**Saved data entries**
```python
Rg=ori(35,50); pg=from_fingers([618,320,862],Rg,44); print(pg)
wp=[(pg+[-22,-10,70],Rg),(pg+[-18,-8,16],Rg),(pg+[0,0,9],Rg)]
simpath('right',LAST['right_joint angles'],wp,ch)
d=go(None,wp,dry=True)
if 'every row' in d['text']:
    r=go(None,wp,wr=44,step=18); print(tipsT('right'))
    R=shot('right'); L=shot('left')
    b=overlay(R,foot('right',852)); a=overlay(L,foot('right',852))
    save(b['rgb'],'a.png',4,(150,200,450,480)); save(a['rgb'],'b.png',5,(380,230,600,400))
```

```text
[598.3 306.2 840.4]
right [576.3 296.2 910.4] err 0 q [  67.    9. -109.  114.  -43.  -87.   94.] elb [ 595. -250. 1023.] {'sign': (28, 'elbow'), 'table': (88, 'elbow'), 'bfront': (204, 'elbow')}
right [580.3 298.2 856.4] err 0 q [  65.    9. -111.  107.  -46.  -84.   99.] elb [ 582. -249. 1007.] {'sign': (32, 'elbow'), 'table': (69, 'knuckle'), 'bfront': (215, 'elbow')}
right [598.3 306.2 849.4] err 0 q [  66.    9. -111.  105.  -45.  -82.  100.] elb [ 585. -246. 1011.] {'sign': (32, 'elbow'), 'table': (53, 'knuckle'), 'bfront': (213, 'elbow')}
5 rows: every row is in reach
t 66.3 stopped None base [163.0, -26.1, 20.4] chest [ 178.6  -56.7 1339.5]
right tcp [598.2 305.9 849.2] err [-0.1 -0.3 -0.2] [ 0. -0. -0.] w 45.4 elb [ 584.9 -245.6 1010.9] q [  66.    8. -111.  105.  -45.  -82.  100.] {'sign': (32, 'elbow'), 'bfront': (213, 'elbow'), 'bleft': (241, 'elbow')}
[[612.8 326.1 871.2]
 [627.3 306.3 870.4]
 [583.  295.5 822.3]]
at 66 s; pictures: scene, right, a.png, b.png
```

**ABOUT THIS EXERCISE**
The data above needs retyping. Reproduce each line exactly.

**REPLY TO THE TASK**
```python
Rg=ori(35,50); pg=from_fingers([618,320,862],Rg,44); print(pg)
wp=[(pg+[-22,-10,70],Rg),(pg+[-18,-8,16],Rg),(pg+[0,0,9],Rg)]
simpath('right',LAST['right_joint angles'],wp,ch)
d=go(None,wp,dry=True)
if 'every row' in d['text']:
    r=go(None,wp,wr=44,step=18); print(tipsT('right'))
    R=shot('right'); L=shot('left')
    b=overlay(R,foot('right',852)); a=overlay(L,foot('right',852))
    save(b['rgb'],'a.png',4,(150,200,450,480)); save(a['rgb'],'b.png',5,(380,230,600,400))
```

```text
[598.3 306.2 840.4]
right [576.3 296.2 910.4] err 0 q [  67.    9. -109.  114.  -43.  -87.   94.] elb [ 595. -250. 1023.] {'sign': (28, 'elbow'), 'table': (88, 'elbow'), 'bfront': (204, 'elbow')}
right [580.3 298.2 856.4] err 0 q [  65.    9. -111.  107.  -46.  -84.   99.] elb [ 582. -249. 1007.] {'sign': (32, 'elbow'), 'table': (69, 'knuckle'), 'bfront': (215, 'elbow')}
right [598.3 306.2 849.4] err 0 q [  66.    9. -111.  105.  -45.  -82.  100.] elb [ 585. -246. 1011.] {'sign': (32, 'elbow'), 'table': (53, 'knuckle'), 'bfront': (213, 'elbow')}
5 rows: every row is in reach
t 66.3 stopped None base [163.0, -26.1, 20.4] chest [ 178.6  -56.7 1339.5]
right tcp [598.2 305.9 849.2] err [-0.1 -0.3 -0.2] [ 0. -0. -0.] w 45.4 elb [ 584.9 -245.6 1010.9] q [  66.    8. -111.  105.  -45.  -82.  100.] {'sign': (32, 'elbow'), 'bfront': (213, 'elbow'), 'bleft': (241, 'elbow')}
[[612.8 326.1 871.2]
 [627.3 306.3 870.4]
 [583.  295.5 822.3]]
at 66 s; pictures: scene, right, a.png, b.png
```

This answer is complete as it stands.